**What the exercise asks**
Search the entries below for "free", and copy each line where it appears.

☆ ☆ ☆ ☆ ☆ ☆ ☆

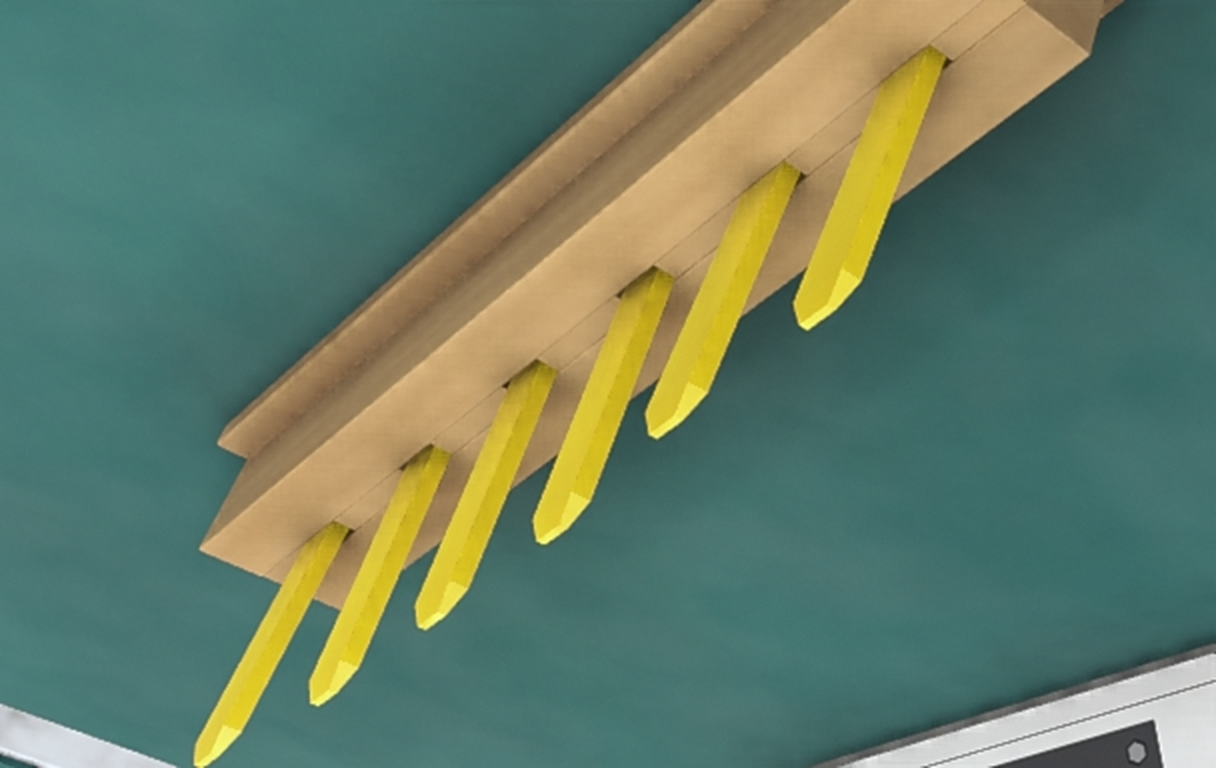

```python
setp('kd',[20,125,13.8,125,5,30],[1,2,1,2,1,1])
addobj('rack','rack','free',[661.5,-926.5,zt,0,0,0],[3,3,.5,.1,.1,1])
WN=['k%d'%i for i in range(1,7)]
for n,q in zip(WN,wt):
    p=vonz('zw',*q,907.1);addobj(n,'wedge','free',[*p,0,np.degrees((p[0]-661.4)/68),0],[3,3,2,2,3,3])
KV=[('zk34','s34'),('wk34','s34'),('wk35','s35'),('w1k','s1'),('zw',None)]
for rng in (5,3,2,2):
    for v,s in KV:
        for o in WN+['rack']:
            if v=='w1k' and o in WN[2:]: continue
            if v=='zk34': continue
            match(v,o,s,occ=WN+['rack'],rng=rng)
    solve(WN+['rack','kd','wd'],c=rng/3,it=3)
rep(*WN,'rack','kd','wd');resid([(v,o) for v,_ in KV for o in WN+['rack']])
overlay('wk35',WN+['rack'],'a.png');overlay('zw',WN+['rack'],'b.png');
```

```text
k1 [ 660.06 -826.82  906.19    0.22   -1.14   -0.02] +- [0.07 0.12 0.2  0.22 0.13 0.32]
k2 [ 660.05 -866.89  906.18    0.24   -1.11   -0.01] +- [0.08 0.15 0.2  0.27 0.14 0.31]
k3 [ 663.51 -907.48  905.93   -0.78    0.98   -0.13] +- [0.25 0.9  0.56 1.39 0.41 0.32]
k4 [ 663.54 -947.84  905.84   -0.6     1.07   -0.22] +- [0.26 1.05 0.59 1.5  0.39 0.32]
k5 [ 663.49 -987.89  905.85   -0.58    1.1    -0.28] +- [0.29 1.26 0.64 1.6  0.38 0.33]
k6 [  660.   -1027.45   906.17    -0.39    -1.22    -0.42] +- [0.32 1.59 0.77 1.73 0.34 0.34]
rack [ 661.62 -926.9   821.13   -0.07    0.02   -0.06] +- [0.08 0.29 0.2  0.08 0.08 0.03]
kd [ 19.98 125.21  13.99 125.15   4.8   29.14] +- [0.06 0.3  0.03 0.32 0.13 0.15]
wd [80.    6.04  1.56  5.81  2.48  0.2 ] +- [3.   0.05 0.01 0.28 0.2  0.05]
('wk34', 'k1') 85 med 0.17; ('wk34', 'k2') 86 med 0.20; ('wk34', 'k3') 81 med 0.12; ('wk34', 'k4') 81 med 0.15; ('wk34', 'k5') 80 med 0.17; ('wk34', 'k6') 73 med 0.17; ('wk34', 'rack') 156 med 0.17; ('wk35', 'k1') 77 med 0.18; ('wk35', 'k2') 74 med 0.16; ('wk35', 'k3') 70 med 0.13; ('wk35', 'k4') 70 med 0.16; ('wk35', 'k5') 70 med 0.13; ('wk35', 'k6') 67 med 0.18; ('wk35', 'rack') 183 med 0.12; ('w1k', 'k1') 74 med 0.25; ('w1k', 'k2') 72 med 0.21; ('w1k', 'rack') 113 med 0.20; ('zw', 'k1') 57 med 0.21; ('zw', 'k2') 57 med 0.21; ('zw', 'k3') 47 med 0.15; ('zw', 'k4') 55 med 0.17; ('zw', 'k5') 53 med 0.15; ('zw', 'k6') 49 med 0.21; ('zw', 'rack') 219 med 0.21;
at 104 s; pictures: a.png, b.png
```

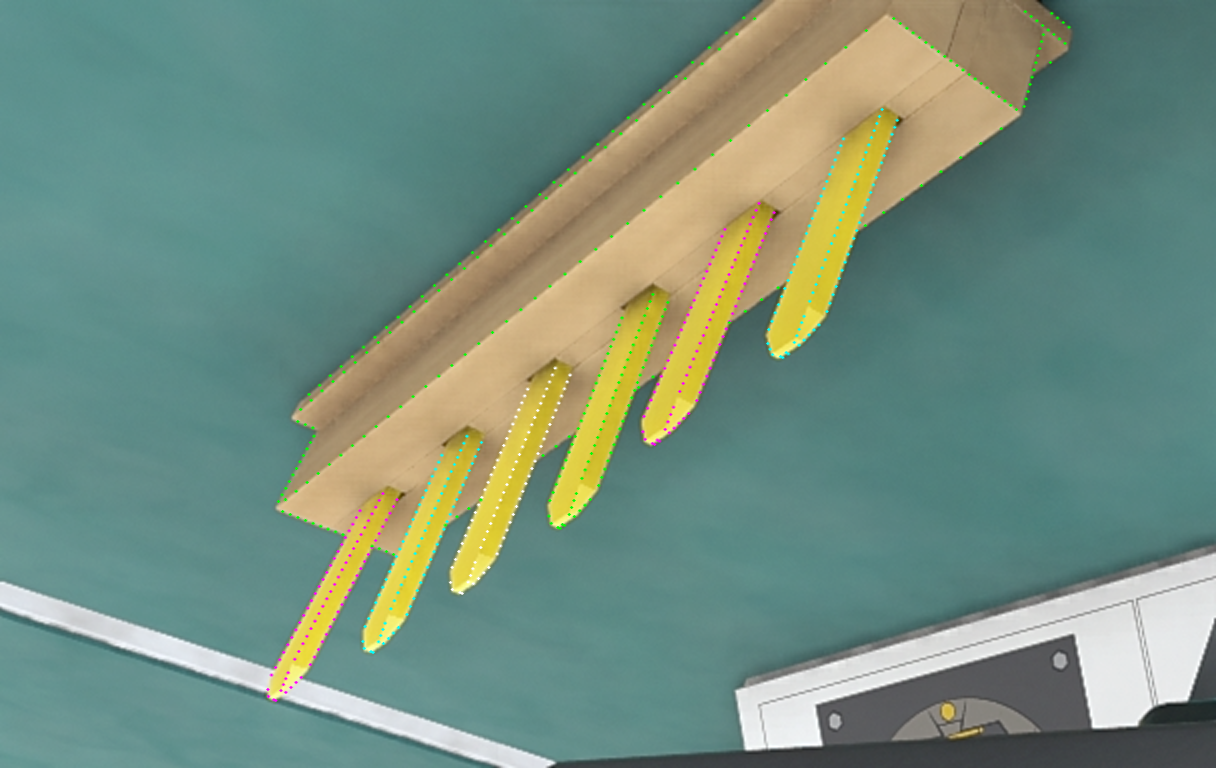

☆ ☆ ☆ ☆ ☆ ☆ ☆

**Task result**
addobj('rack','rack','free',[661.5,-926.5,zt,0,0,0],[3,3,.5,.1,.1,1])
    p=vonz('zw',*q,907.1);addobj(n,'wedge','free',[*p,0,np.degrees((p[0]-661.4)/68),0],[3,3,2,2,3,3])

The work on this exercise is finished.